Bound-States Dynamics in One-Dimensional Multi-Species Fermionic Systems

Abstract

In this work we provide for a description of the low-energy physics of interacting multi-species fermions in terms of the bound-states that are stabilized in these systems when a spin gap opens. We argue that, at energies much smaller than the spin gap, these systems are described by a Luttinger liquid of bound-states that depends, on top of the charge stiffness and the charge velocity u, on a "Fermi" momentum PF satisfying qPF = NkF where q is the charge of the bound-state, N the number of species and kF is the Fermi momentum in the non-interacting limit.
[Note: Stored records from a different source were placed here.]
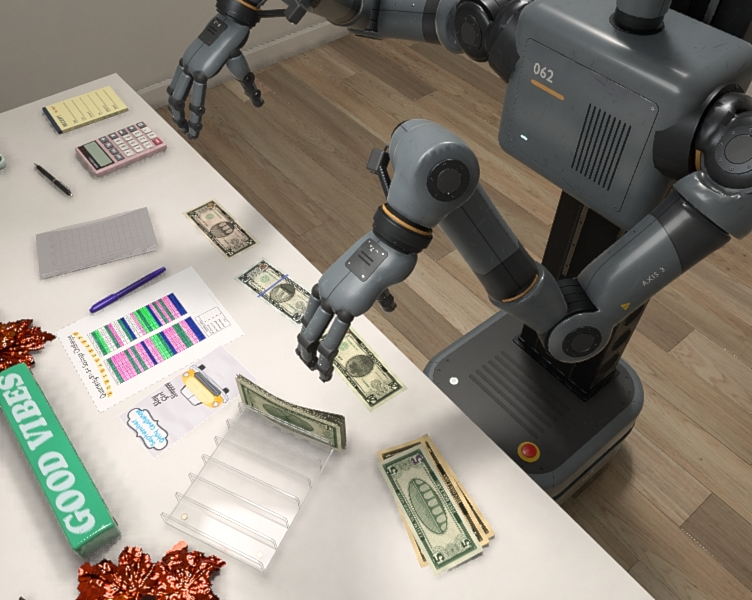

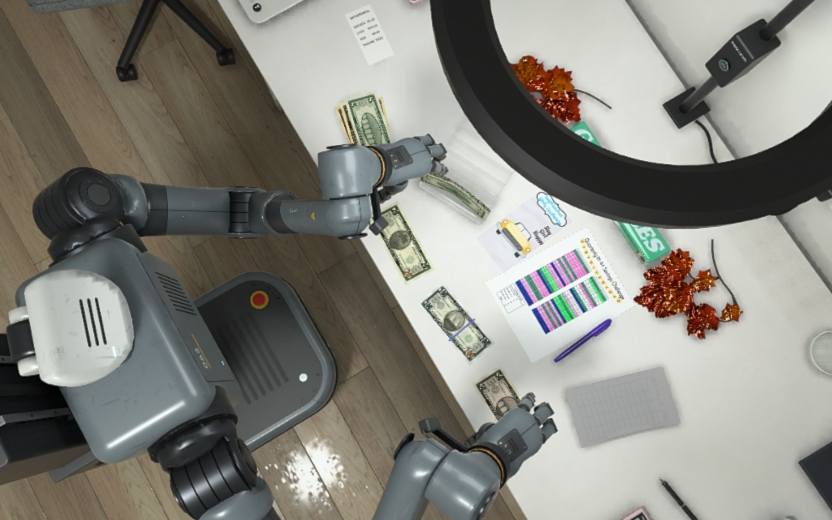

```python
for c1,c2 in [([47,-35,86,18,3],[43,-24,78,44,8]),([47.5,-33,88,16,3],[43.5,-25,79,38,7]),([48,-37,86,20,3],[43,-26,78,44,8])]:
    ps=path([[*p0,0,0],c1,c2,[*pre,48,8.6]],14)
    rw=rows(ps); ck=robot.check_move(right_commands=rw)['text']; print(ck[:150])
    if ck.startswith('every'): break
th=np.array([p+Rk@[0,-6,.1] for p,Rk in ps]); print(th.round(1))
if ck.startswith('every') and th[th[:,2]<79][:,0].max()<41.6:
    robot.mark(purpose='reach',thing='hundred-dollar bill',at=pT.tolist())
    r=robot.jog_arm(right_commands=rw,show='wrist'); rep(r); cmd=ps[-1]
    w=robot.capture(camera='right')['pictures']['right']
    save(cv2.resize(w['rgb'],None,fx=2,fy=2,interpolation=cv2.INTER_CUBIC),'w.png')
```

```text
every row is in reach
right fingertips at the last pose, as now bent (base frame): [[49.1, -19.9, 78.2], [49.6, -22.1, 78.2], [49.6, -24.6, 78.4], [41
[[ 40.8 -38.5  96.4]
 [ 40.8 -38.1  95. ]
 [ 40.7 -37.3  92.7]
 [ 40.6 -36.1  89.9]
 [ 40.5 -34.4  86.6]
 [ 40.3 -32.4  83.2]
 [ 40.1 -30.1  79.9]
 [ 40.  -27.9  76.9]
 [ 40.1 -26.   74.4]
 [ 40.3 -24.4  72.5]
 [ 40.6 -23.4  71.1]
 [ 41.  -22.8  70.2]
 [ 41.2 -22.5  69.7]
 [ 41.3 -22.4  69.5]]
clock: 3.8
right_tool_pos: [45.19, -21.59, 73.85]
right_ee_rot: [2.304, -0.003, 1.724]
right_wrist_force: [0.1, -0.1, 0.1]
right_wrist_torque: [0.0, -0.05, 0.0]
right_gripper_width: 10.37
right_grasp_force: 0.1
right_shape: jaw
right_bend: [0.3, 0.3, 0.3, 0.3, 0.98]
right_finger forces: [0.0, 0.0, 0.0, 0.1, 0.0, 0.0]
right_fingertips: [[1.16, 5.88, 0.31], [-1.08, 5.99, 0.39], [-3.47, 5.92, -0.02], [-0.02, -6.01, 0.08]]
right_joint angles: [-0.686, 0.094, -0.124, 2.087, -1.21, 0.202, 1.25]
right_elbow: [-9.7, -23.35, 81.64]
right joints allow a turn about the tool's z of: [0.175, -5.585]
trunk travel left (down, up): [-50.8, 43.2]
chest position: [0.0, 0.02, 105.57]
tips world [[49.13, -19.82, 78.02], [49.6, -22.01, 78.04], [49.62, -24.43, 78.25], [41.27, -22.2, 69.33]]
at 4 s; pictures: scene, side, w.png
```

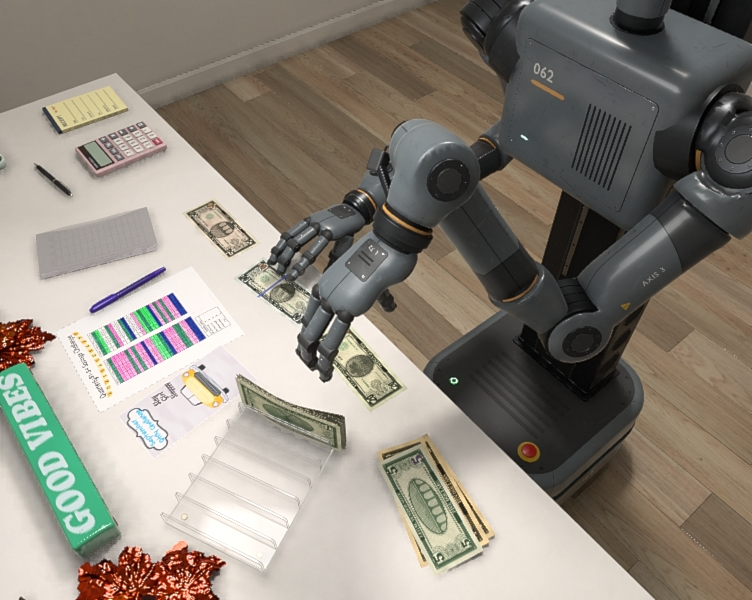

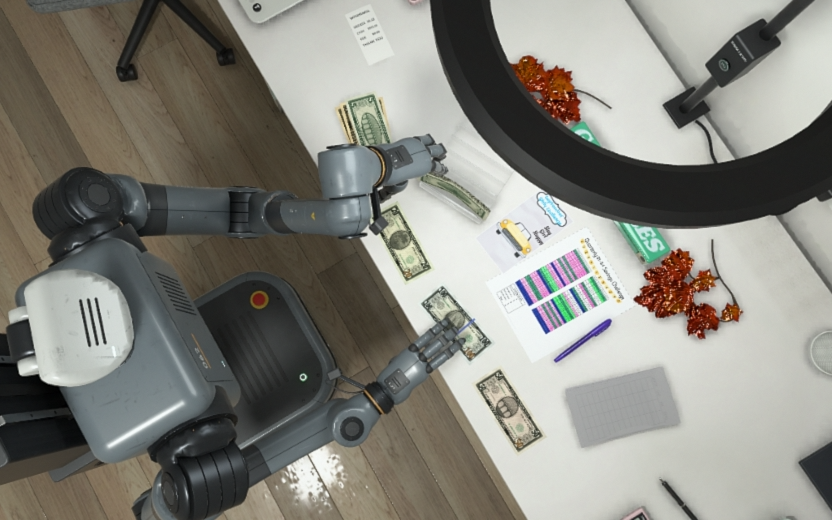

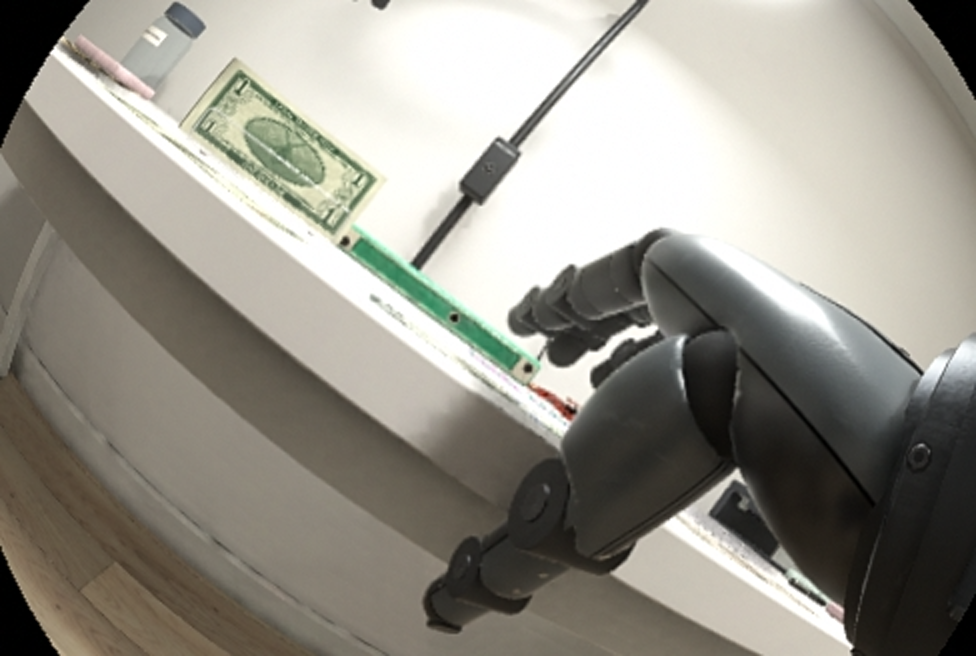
We further argue that for generic interactions, generic bound-states are likely to be stabilized. They are associated with emergent, in general non-local, symmetries and are in the number of five. The first two consist of either a charge q=N local SU(N) singlet or a charge q=N bound-state made of two local SU(p) and SU(N-p) singlets. In this case the Fermi momentum PF=kF is preserved. The three others have an enhanced Fermi vector PF. The latter are either charge q=2 bosonic p-wave and s-wave pairs with SO(N) and SP(N) symmetry and PF=NkF/2 or a composite fermion of charge q=1 with PF=NkF. The instabilities of these Luttinger liquid states towards incompressible phases and their possible topological nature are also discussed.